Adrián Guerrero y Jon Castellano participan en una jornada de aprendizaje técnico y de gestión mental guiada por la recordista nacional Débora Casimiro.
El Club Deportivo Jotaland aprovechó la jornada festiva del 30 de mayo para adentrarse en una de las disciplinas más exigentes del equilibrio en montaña: el highline. Los miembros de la entidad isleña Adrián Guerrero y Jon Castellano completaron una intensa sesión de iniciación en los escarpes del barranco de Moya. La actividad estuvo coordinada por Débora Casimiro, especialista canaria que ostenta el récord femenino de España en esta modalidad con una marca de 115 metros de longitud.
El highline trasciende el concepto del slackline convencional al trasladar la cinta elástica tensada a entornos de gran altura, como acantilados o barrancos.

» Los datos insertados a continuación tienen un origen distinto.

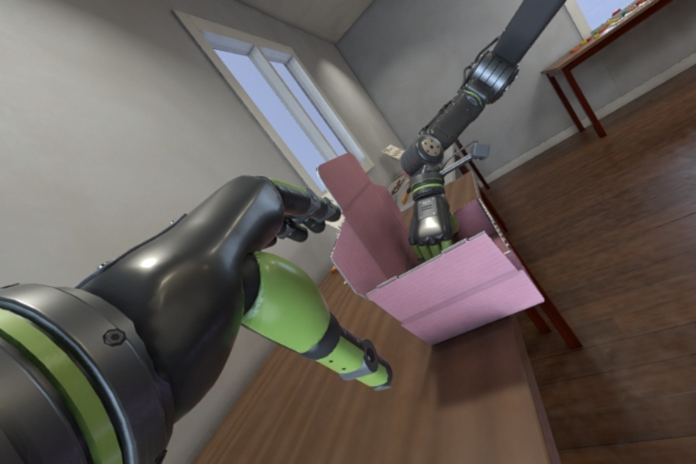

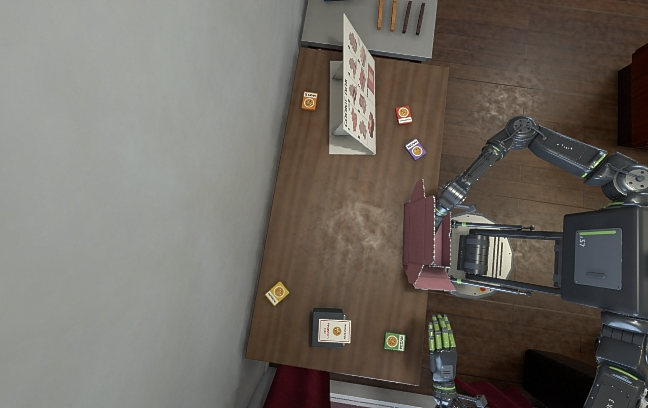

A pesar de la sensación de vacío, la práctica se fundamenta en rigurosos protocolos de seguridad que incluyen arneses y sistemas de anclaje redundantes que eliminan cualquier riesgo de caída libre.
La jornada comenzó en suelo firme con una descripción detallada del material específico. Tras un calentamiento orientado a activar la musculatura y las articulaciones, Casimiro dirigió un trabajo de relajación esencial. En esta disciplina, la preparación psicológica resulta tan determinante como la condición física, resultando vital aprender a gestionar los bloqueos que produce la altura.
Posteriormente, el grupo instaló una línea baja de práctica cerca del suelo. En este espacio técnico se ensayaron los movimientos básicos de acceso a la cinta, el desplazamiento en suspensión, los métodos para ponerse en pie y las maniobras correctas para regresar a la línea y descansar de forma segura tras perder el equilibrio.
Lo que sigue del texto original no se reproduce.